When I was a child, I thought of the Trinity as something of a celestial committee. There was God the Father, God the Son and God the Holy Spirit. The last character used to be called God the Holy Ghost, but, about the same time that the Beatles came to America, he decided to change his name to Holy Spirit.
I didn’t want to offend any one of the committee members through neglect, so I assigned each of them two days of the week, in which I would direct my prayer to him. Of course there are seven days of the week, so I gave one of them to the Blessed Virgin. I was covered.
Sadly, many Christians share my youthful perception of the Trinity. It seems so superfluous. The acclaimed Neapolitan novelist Elena Ferrante perfectly capture this attitude in her wonderful story of childhood companions, My Brilliant Friend (2012). Growing up in post-war Naples, Elena is one of the few smart girls and is chosen for high school studies. Her even-smarter friend, Lila, is not, as she is needed at home. When Elena shares what she is learning in high school religion, Lila finds it meaningless in comparison to crawling out of poverty. Already a young Communist, to her mind
the human condition was so obviously exposed to the blind fury of chance that to trust in a God, a Jesus, the Holy Spirit—this last a completely superfluous entity, it was there only to make up a trinity, notoriously nobler than the mere binomial father-son—was the same thing as collecting trading cards while the city burns in the fires of hell.

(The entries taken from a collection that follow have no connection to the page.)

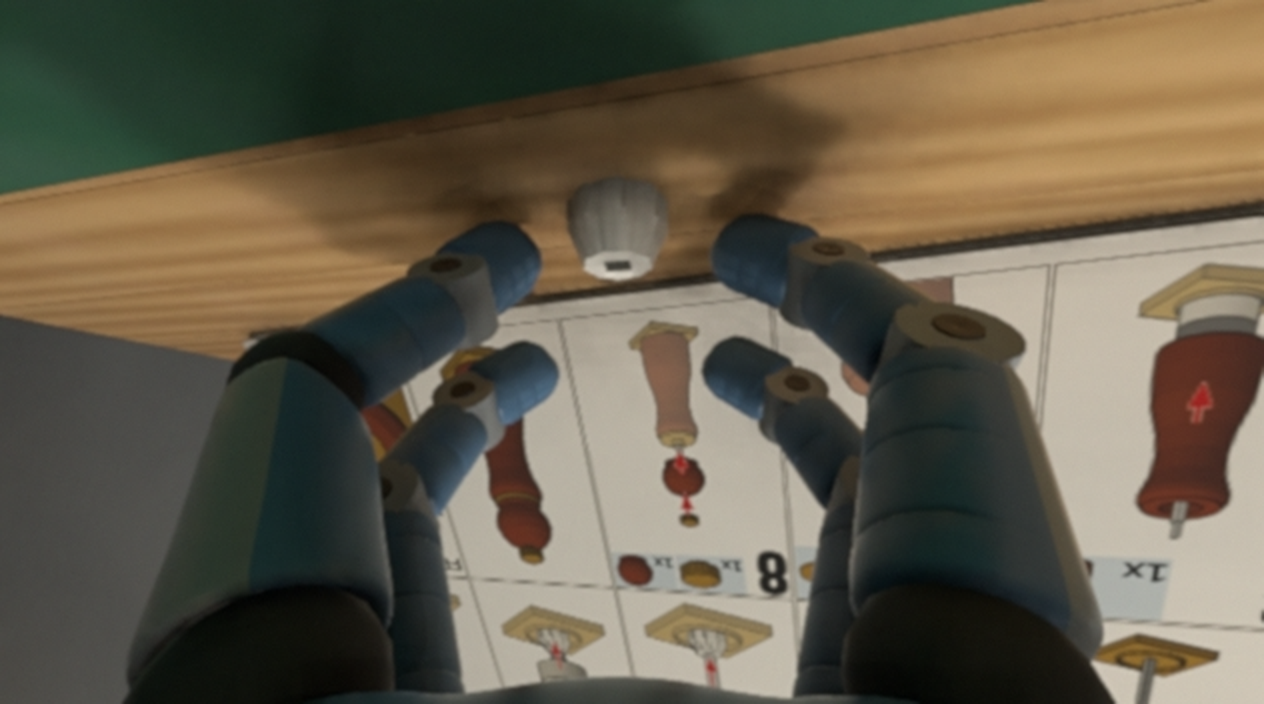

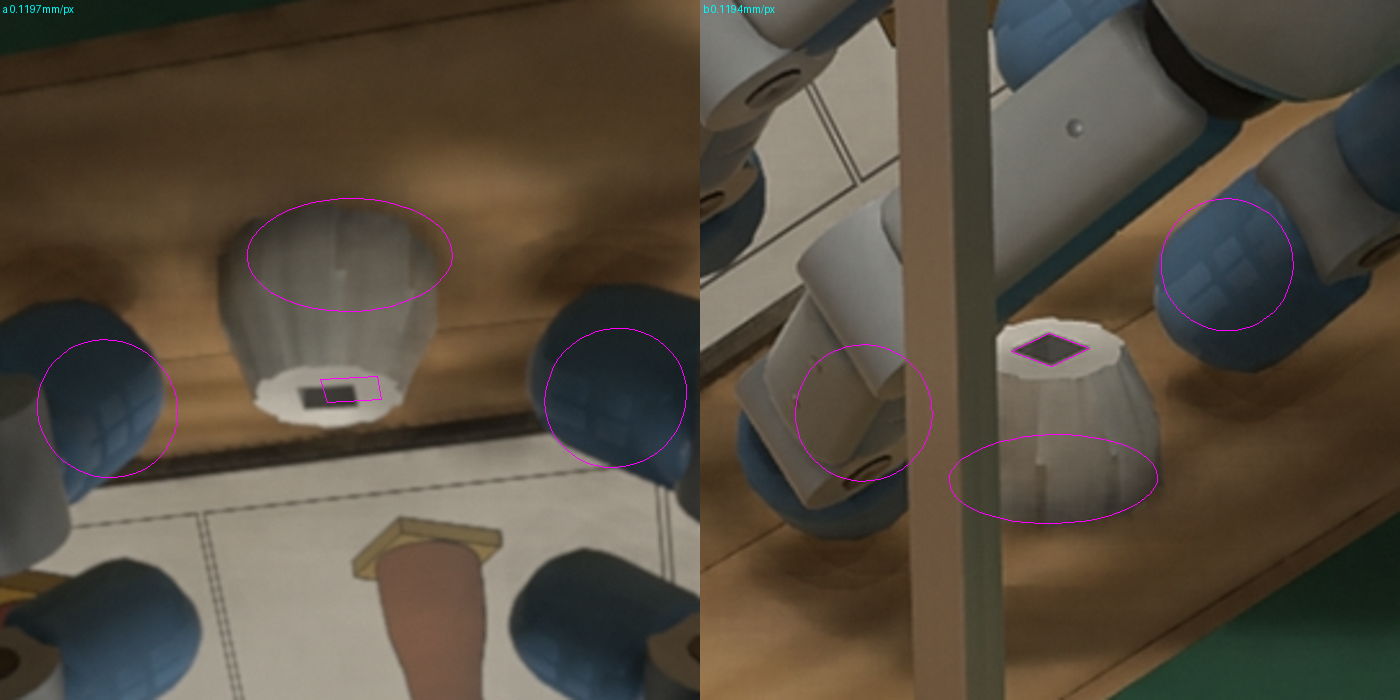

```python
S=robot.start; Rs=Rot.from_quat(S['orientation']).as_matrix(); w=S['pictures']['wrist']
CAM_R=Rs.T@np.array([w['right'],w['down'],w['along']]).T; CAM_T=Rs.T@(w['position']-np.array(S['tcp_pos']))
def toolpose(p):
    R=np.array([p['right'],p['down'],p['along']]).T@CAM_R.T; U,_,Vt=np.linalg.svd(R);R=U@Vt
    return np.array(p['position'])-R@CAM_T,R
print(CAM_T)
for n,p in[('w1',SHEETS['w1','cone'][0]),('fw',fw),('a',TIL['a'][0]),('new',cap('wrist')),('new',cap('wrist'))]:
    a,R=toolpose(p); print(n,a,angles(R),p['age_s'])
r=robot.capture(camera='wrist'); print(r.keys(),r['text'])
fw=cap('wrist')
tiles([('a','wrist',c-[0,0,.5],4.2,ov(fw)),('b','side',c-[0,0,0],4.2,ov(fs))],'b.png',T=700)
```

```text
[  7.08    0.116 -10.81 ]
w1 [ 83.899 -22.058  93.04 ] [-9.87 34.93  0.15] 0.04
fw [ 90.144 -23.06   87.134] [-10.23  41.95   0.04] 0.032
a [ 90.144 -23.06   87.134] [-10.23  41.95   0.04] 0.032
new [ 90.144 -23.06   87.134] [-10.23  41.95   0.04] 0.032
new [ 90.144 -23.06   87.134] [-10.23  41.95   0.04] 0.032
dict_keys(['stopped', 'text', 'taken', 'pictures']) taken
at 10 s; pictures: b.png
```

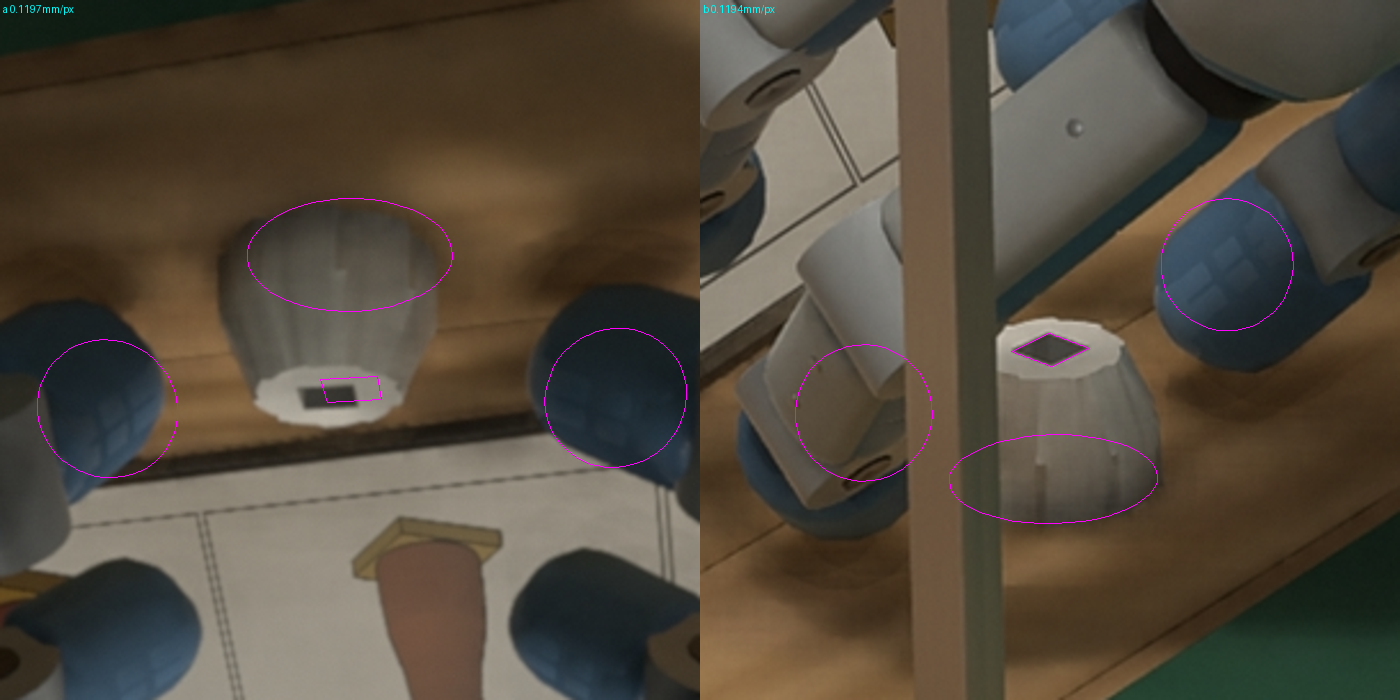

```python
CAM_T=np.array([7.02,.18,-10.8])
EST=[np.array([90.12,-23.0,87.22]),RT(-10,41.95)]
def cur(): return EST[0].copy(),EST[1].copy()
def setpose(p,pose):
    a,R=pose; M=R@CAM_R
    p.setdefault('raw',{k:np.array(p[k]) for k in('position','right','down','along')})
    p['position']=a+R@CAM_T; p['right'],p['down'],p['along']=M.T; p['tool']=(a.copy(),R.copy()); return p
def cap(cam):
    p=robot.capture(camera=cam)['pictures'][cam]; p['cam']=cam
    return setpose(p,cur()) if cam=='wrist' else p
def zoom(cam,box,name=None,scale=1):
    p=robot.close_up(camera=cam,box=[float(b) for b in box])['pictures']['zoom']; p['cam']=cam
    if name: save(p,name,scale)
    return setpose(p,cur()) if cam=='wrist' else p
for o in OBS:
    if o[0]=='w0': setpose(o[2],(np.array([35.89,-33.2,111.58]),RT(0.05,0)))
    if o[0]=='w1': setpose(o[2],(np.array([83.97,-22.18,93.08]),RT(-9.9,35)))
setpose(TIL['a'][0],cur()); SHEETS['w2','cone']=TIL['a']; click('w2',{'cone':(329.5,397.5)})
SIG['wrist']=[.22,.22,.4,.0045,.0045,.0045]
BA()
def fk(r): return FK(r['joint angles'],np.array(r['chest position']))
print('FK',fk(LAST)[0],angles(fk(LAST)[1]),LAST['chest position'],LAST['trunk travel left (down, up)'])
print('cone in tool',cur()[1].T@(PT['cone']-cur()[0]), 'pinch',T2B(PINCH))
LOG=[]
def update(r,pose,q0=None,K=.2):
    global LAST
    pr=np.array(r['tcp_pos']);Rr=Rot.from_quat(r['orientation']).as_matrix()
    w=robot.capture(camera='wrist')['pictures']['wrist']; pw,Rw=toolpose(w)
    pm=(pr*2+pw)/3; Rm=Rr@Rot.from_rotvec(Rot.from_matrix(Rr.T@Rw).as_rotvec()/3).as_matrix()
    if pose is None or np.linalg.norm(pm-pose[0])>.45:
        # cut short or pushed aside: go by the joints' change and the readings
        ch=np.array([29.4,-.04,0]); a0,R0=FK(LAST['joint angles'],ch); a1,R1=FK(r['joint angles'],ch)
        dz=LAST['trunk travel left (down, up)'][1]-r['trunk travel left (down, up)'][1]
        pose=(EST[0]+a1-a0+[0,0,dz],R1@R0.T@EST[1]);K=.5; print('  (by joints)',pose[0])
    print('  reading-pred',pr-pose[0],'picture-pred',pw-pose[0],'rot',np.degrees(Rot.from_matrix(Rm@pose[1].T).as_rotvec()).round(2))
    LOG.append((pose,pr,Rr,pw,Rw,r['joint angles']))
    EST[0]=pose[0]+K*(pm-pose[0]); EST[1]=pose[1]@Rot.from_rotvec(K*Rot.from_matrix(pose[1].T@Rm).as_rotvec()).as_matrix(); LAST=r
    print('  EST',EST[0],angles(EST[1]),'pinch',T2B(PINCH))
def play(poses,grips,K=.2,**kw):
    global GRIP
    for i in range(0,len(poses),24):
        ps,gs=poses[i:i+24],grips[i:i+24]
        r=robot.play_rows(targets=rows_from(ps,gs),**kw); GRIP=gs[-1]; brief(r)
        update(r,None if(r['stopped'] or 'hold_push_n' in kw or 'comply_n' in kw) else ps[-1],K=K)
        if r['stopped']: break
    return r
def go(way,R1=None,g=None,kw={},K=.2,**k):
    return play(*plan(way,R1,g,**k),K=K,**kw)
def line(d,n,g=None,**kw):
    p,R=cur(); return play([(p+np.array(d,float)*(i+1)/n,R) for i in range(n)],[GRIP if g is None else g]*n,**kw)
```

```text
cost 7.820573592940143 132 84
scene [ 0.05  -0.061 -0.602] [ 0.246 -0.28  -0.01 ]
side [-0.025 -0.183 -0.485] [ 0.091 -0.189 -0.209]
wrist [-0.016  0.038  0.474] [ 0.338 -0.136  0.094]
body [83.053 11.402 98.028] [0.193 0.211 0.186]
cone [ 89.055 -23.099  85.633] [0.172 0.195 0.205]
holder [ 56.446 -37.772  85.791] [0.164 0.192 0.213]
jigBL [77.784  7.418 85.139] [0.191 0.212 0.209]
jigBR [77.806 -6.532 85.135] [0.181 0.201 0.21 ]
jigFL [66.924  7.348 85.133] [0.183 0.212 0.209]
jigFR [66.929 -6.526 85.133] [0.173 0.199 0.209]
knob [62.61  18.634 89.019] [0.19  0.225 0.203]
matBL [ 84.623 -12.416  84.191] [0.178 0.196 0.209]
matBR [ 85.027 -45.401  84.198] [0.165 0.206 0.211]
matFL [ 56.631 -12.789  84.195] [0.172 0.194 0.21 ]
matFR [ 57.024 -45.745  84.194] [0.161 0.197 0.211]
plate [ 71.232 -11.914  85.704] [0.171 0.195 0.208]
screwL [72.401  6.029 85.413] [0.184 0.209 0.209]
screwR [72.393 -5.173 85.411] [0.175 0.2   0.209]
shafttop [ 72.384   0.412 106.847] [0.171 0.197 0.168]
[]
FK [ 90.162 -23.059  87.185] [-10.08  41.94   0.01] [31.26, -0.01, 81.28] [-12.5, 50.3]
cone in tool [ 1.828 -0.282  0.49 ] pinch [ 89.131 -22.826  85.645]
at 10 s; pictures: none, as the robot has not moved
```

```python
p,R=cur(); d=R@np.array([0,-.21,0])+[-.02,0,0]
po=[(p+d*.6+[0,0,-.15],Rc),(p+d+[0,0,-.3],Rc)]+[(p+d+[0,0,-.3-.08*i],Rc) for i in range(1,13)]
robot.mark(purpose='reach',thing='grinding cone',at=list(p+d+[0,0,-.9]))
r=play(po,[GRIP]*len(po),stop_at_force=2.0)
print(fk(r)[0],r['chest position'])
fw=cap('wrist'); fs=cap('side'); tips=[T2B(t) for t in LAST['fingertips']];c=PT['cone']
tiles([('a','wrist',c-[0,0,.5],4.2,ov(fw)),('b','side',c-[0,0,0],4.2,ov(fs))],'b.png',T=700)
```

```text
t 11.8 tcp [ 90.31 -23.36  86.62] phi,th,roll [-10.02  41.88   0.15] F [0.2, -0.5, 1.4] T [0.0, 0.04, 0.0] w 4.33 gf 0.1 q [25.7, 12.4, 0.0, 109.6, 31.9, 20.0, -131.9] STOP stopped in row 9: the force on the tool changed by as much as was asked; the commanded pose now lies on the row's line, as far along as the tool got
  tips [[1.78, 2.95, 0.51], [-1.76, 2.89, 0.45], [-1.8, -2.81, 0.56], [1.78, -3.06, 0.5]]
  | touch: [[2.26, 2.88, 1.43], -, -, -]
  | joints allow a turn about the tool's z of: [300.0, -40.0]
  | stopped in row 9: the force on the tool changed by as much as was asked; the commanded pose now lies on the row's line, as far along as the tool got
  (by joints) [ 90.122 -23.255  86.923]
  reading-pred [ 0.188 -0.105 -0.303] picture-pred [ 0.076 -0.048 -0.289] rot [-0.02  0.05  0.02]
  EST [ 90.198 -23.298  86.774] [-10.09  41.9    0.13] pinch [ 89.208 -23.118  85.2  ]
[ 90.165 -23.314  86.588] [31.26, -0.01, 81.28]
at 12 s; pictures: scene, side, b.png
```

Lila has a point. Christians profess the Trinity, but, let us admit, we don’t know what to make of it. How does this mystery of the Godhead impact our lives? What difference does it make?
I want to say, it causes us to rethink ourselves, to see our own humanity as lying open to mystery. To profess God to be a trinity of persons is say that God is not a fact, which we master, but a personhood, whom we encounter, and, like all other persons, to encounter God is not superfluity but rather superabundance. Our knowledge of God never exhausts who God is, because as a person, as the basis of our human personhood, God is an ocean depth of mystery.
There’s a delightful little passage from My Brilliant Friend, which captures the sheer depth of human encounter. To love another is to drown in abundance. We never exhaust the other, never find the bottom of his or her person. Elena remembers walking the streets of Naples with Lila.
We were twelve years old, but we walked along the hot streets of the neighborhood, amid the dust and flies that the occasional old trucks stirred up as they passed, like two old ladies taking the measure of lives of disappointment, clinging tightly to each other. No one understood us, only we two—I thought—understood one another.
A single person can become all the world to another, because there is a depth, a transcendence, to our humanity. You can’t draw a line around our persons and say, “This is where we begin, and this is where we end.” To love another is to know abundance. “No one understood us, only we two—I thought—understood one another.”
The rich receptivity of our humanity mirrors the transcendence of the Trinity. God doesn’t simply encounter us in love. God is an encounter of love. God is an ocean depth of exchange and delight. God is love content.
To love another is to enter a world that never exhausts itself, never goes down into entropy. Don’t tell a bride and groom you hope that their love will be always as strong as on the day of their wedding. It should grow fiercer in each day of encounter. True love is an abundance. That’s why love is the great cipher to the meaning of the universe, which, we Christians say, is love itself, the Most Holy Trinity.
Does that make a difference in the streets? Does this mystery have a meaning for humans? It depends. The Trinity doesn’t exist to be examined. It exists to be embraced by us, and we exist to be enfolded by it. But how do we open ourselves to the mystery of the Trinity? By opening to the mystery of ourselves.